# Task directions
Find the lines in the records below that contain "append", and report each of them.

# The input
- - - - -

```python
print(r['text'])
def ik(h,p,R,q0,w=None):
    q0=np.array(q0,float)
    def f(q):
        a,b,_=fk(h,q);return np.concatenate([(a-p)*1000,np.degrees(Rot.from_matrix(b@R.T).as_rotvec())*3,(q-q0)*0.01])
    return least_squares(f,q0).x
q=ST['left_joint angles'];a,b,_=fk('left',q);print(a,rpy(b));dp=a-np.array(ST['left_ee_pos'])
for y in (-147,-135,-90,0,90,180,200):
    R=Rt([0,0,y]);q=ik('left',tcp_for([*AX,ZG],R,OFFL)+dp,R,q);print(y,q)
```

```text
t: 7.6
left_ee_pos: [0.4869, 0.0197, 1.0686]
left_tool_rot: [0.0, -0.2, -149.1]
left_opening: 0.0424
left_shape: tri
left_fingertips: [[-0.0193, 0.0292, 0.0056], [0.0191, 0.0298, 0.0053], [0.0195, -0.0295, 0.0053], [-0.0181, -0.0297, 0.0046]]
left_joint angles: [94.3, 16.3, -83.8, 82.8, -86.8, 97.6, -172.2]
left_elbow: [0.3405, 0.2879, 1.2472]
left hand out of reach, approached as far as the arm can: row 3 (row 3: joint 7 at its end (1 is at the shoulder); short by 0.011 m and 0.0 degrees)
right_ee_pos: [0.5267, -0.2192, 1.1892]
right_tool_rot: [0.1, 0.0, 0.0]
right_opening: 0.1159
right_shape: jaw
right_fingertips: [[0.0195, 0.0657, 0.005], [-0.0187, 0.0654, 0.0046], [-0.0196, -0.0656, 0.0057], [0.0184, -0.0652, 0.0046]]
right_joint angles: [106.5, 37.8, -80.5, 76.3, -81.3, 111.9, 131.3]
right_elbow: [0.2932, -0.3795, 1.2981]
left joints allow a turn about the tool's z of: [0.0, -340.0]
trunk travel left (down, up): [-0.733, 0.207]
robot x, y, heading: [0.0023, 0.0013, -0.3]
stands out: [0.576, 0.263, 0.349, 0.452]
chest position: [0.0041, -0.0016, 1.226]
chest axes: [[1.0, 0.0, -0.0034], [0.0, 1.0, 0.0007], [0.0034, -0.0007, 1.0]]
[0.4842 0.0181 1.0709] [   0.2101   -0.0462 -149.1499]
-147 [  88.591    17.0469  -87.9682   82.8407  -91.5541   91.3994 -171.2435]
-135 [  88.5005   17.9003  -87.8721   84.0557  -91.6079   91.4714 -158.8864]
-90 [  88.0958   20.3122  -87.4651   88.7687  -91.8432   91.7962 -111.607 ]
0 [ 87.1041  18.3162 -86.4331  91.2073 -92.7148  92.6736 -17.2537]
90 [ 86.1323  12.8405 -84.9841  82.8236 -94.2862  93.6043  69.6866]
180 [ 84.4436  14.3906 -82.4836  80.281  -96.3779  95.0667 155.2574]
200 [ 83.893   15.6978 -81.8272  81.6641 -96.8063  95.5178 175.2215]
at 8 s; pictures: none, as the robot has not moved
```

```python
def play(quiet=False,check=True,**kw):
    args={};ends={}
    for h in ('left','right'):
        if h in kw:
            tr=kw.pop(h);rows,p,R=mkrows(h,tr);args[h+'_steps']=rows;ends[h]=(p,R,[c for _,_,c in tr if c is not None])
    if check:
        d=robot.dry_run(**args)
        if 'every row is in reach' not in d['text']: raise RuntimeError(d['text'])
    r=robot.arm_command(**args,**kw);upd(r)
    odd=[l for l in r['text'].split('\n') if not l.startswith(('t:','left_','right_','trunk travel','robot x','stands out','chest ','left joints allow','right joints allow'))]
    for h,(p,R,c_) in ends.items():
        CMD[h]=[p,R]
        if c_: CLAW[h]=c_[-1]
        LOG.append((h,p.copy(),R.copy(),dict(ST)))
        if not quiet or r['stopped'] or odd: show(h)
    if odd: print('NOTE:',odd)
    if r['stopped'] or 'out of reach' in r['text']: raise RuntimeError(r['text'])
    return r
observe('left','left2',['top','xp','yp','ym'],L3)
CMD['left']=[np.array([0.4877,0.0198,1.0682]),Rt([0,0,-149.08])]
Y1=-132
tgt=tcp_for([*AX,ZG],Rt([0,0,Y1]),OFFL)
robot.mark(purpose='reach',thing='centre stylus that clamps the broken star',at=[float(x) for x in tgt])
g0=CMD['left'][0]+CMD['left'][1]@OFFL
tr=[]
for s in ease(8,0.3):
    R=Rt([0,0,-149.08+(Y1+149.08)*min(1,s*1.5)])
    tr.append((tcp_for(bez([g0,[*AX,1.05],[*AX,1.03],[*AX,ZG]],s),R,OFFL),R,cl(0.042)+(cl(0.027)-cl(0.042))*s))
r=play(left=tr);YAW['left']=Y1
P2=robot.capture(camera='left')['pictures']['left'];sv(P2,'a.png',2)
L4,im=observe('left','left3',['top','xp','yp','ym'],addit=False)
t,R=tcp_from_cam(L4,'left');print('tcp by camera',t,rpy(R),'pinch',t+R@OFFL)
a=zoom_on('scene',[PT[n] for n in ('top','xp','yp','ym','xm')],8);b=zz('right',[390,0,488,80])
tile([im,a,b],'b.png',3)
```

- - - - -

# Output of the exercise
        LOG.append((h,p.copy(),R.copy(),dict(ST)))
    tr.append((tcp_for(bez([g0,[*AX,1.05],[*AX,1.03],[*AX,ZG]],s),R,OFFL),R,cl(0.042)+(cl(0.027)-cl(0.042))*s))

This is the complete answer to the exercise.